I would also say that a 5.3% population increase (you may be aiming highish there as it’s over 18 years) is unlikely; nearly all that population base in your projection is from Turkey and the current Turkish population growth rate is estimated at 1.06% (2006) as you can find here. So, absent something that will cause a 500% increase in the Turkish birthrate, I would suggest that perhaps you are wrong. There will be a certain compounding effect as a growing population become old enough to have children, so the figure of 5.3% would probably be higher than is needed to make up those additional millions, but I don’t know what the demographic is of the population likely to be having children over the next 18 years.
Another issue is that the projection depends on Turkey joining the EU (which may or may not happen) but doesn’t consider whether other countries will join the EU. Romania and Bulgaria joined in January this year and added 30 million people who were overwhelmingly non-moslem, for example, and there’s strong rationale for further expansion (particularly if, like me, you favour a large trading bloc with a weak central governance). In particular, there is a strong movement in Ukraine, a non-moslem nation with a population of 46 million, to join the EU, as well.
As an aside, the point that toujoursdan has made, which I have completely neglected because I’ve been adressing what I imagine Steyn means by ‘moslem’, is a good one; the number of people that are ‘moslem’ in the sense of believing or professing belief in Islam is likely to be somewhat smaller than the overall population of, say, Turkey. That’s a matter for discussing implications of population numbers, though; I’m just dealing, narrowly, with the article to which I have access and to which I have posted a link.
Comment by Adam — 3/15/2007 @ 5:03 pm
You say that you “don’t necessarily agree with Hari”. That’s wise, since Hari puts Steyn to shame in the playing-fast-and-loose-with-statistics department. Hari brazenly asserts that Steyn predicts a European Muslim population of 200 million by 2020; in fact that prediction is Hari’s own manufactured straw-man of Steyn’s thesis.
Your own quibble appears to be limited to a single sentence in a single two-year-old column. You are correct that Steyn does not cite the source of “some projections”. Have you read any footnoted, annotated op-eds recently? Me neither. I doubt that the 40% figure is for the entire EU population. Could be working age, or child-bearing age, or under 21. It is quite possible that some such qualifier failed to make it into the published version (ask Mr. Hari about editorial redactions; the editor at the New Statesman excised two-thirds of his review for publication).
But let’s say that Steyn really meant 40% of the EU total. Your deconstruction of that number is extremely simplistic. You simply take 40% of the EU’s total 2005 population, come up with 182 million and ask rhetorically where they are all to come from. This ignores several factors. First, the EU countries are entering a period of steep population decline (see here). 456 million may be optimistic; and, whatever the number is then, the replacement population being born or immigrating now to make up for deaths is disproportionately Muslim.

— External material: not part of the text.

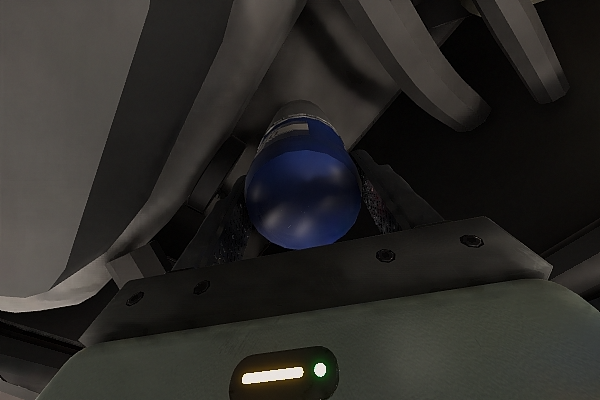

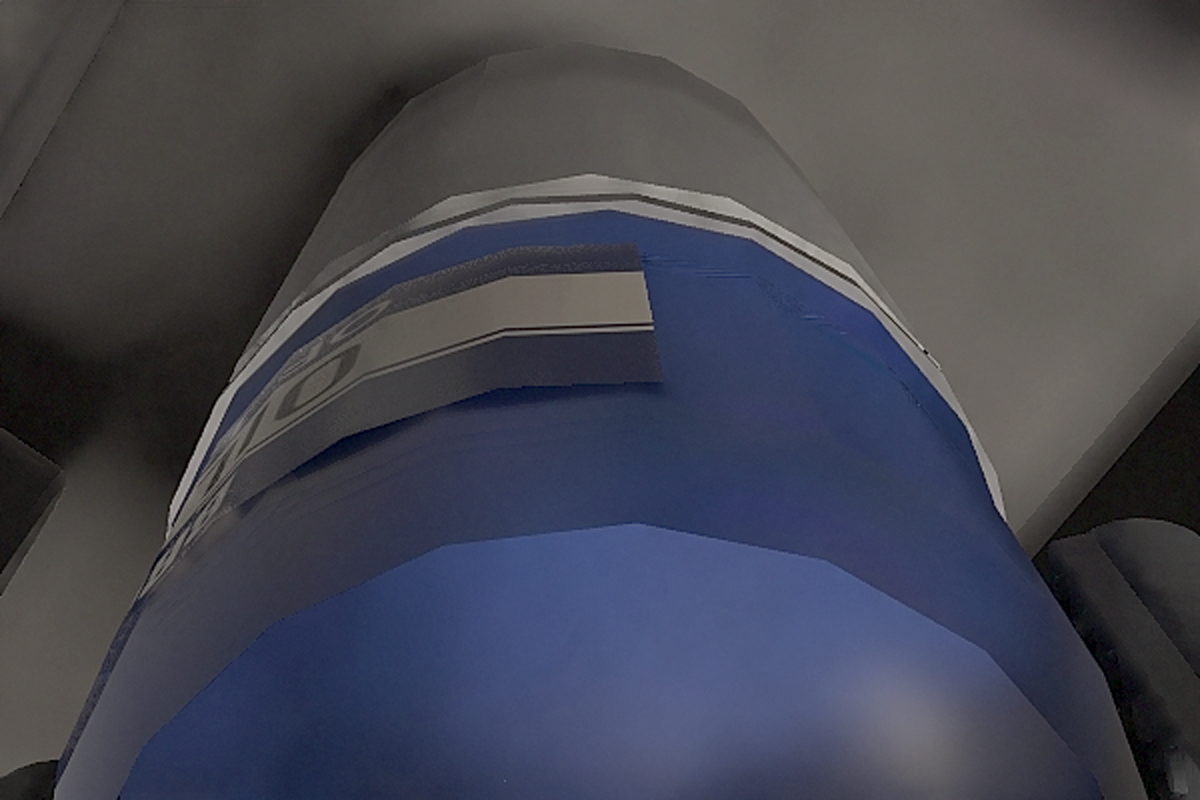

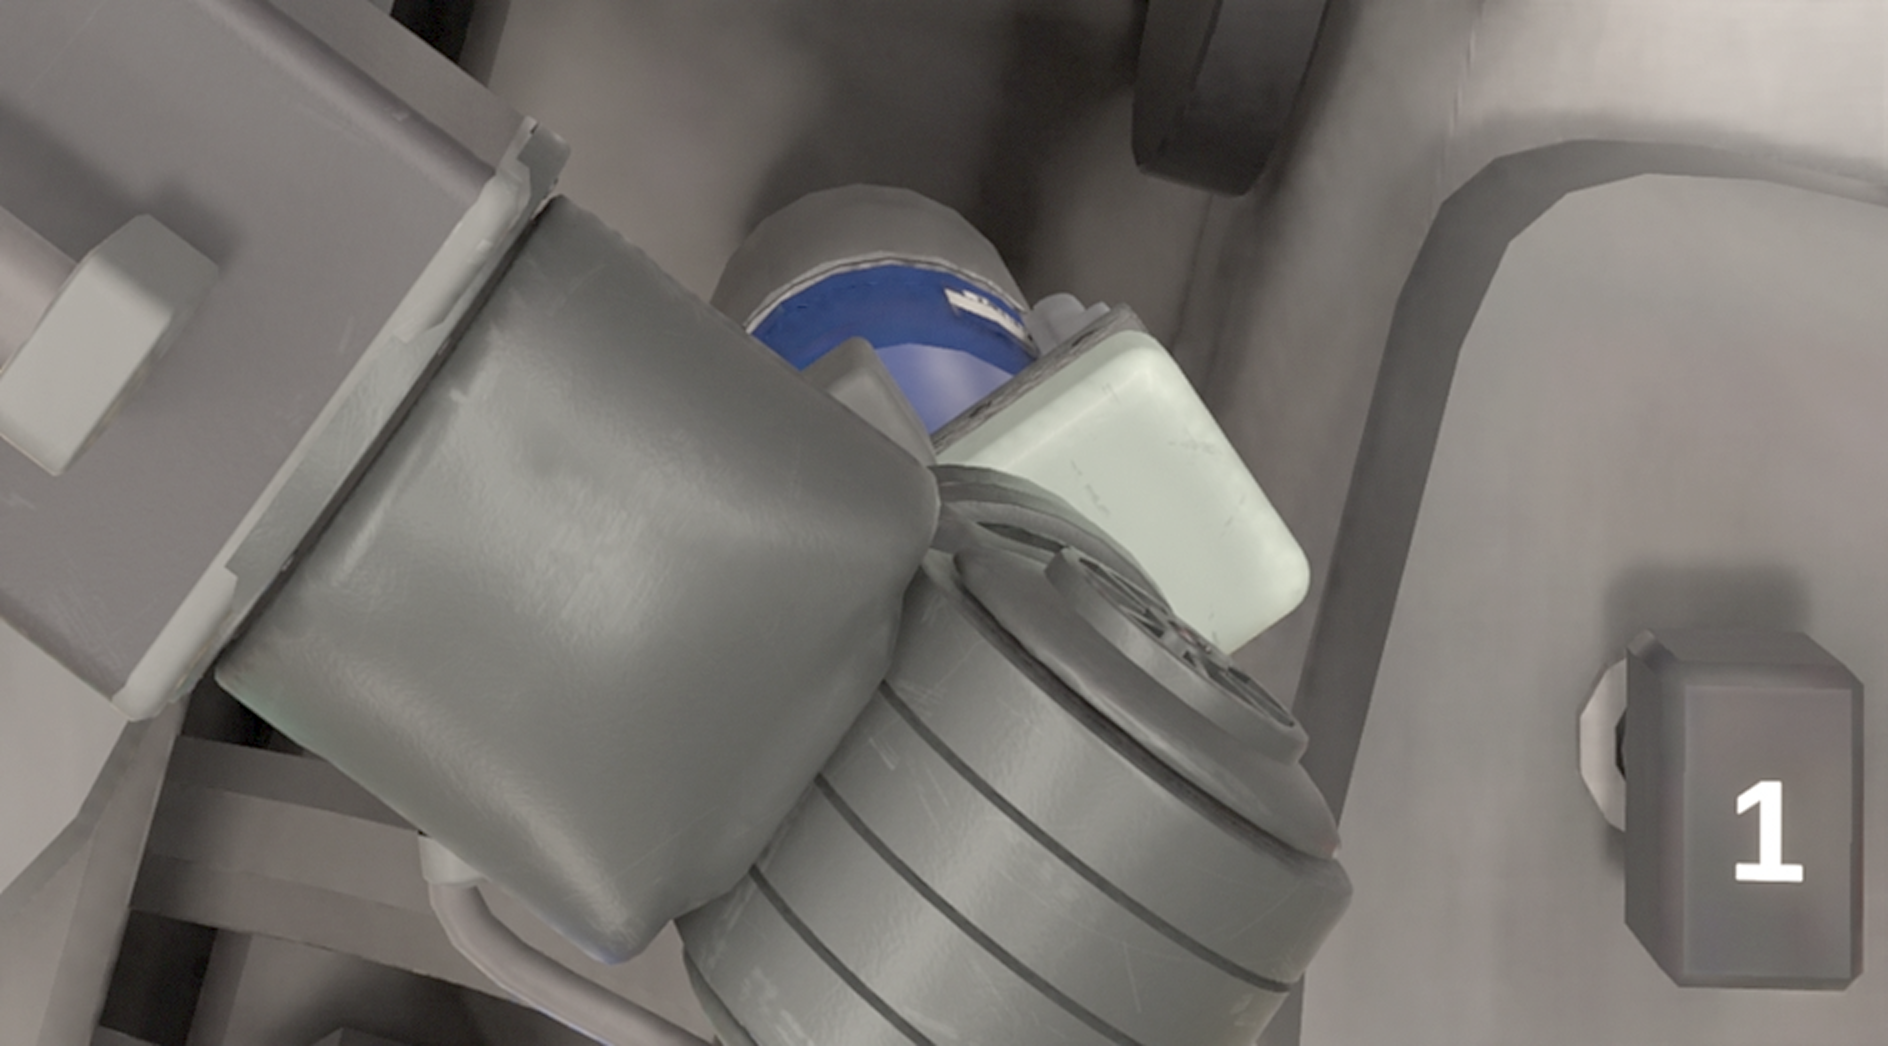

In other words, it’s not just rising numbers of Muslims contributing to that percentage but declining numbers of native Europeans. Second, “15 million or so” (your number) are already there, so actually it is 167 million needed, not 182 million. And finally, if Turkey joins the EU, that adds 68 million Muslims (2005 figure; 2006 population is 70.14 million).
So let’s take the EU plus Turkey in 2005: 83 million Muslims, 443,000,000 non-Muslim, 526 million total. That’s 15.7% Muslim. Now let’s take your assumption that the total remains static: 526 million times 40% yields 210.4 million. 83 million were already there in 2005. So to get to 40% requires an increase of 127.4 million, or about 7.1 million per year for the next 18 years, or about 5.3% annual increase in the Muslim population. Is that impossible?